Сухову захотелось встать и уйти. Но любопытство и необычность
ситуации заставляли сидеть.
- Почему напрасно?
- Кофе - напиток бодрости! - патетично воскликнула Гиата. - Разве не
так написано в кафе на Киевской площади?
- Не помню. Я очень редко бываю на Киевской площади.
- И очень редко пьешь кофе... - лукаво смотрела Гиата, и Антон Сухов
сразу почувствовал многозначительную иронию. Он любил кофе давно, и Гиата,
оказывается, и об этом догадывается. А может, даже знает?
- Да, я очень редко пью кофе... на Киевской площади.
- А кофе там чудесный.
- Может, прекратим имитацию непринужденной беседы?

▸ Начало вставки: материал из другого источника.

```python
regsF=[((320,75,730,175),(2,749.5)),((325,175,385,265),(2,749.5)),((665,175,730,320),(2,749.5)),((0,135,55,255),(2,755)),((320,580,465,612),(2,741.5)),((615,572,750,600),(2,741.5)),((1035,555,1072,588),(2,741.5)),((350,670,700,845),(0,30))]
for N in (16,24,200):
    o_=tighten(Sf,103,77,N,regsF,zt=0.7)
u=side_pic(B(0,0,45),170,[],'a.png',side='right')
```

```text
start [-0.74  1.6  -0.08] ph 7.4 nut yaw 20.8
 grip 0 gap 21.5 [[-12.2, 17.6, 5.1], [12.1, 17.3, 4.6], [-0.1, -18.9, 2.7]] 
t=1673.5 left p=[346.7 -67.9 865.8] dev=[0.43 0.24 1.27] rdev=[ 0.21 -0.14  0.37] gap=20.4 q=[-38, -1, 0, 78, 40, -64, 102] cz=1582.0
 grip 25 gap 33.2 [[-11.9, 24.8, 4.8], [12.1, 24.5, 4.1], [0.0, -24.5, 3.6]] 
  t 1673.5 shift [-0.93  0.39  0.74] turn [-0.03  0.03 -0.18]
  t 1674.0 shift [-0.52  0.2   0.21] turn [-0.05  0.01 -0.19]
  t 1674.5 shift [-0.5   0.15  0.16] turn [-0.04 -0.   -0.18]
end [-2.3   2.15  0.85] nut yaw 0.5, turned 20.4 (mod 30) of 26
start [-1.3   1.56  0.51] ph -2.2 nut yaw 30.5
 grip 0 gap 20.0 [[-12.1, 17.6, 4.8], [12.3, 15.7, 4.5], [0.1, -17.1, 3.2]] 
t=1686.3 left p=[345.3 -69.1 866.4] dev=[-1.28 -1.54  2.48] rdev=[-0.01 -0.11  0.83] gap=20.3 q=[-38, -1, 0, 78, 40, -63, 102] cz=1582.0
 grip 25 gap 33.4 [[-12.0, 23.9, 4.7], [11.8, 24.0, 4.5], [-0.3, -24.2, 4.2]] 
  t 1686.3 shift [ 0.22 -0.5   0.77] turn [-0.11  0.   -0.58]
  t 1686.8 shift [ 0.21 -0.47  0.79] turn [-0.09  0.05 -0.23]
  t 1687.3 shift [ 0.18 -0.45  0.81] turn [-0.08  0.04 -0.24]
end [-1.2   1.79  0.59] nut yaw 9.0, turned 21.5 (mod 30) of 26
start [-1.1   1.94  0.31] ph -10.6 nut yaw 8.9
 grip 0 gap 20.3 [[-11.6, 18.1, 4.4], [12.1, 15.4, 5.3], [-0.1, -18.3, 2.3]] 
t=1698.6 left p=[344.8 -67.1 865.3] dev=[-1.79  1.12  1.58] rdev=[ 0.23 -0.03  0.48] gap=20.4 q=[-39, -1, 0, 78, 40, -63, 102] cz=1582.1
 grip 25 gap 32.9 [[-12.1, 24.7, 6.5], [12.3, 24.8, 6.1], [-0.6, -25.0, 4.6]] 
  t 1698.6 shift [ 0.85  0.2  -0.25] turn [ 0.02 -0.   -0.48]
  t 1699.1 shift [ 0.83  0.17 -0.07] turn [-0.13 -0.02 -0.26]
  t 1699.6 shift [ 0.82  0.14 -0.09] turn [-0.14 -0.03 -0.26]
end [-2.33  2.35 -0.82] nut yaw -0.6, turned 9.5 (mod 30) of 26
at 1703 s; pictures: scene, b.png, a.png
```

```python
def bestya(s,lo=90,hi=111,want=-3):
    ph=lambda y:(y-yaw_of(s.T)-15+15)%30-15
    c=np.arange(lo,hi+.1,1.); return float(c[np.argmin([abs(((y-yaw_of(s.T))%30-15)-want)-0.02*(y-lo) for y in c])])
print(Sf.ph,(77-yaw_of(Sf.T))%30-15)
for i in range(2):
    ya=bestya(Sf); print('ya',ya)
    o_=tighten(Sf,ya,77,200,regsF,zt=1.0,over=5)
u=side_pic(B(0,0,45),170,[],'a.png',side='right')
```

- Почему? - она так прелестно, с таким естественным удивлением
улыбнулась, что у Сухова мурашки пробежали по спине. - А что тебя
интересует, Антон?
- Казалось бы, ты и сама должна знать не только время окончания
операций, но и круг моих интересов, - отчеканил Сухов каждое слово, тоже
переходя на "ты".
- Не преувеличивай моих возможностей. - Гиата блеснула рядами ровных
белых зубов. - Я могу многое. Могу читать твои мысли. Но это еще не все.
Далеко не все.
- Кто ты?
- Гиата Бнос.
- Я сейчас встану и пойду. Если я спросил о тебе, то совсем не для
того, чтобы услышать еще раз твою фамилию.
- А что же ты хотел услышать?
- Собственно говоря, ничего не хотел... Но если я оказался у тебя
дома, да еще таким странным образом, то, может, ты сама хотела что-то мне
сказать?
Гиата снова лукаво улыбнулась.
- Зачем так торопиться? Хочешь кофе?
- Да...
- Вот это уже лучше. Кофе - напиток бодрости. А торопиться никогда не
следует. К тому же у тебя такой прекрасный день сегодня. Легкий день.
Сегодня ты можешь отдыхать душой и телом... Послушай, почему ты такой
взвинченный?
Гиата говорила неторопливо, спокойно, доверительно.
- Чем ты испуган? Ведь ничего особенного не произошло... И тебе не
пристало смущаться в присутствии молодой... очень молодой женщины.
Сухов прикрыл веки.
- Разве мое состояние вызвано присутствием молодой женщины? Кстати,
почему ты подчеркиваешь, что "очень молодой" женщины?
- Ну... Галантного кавалера, как вижу, из тебя не получится, но не
отчаивайся. Не будем распространяться о наших годах.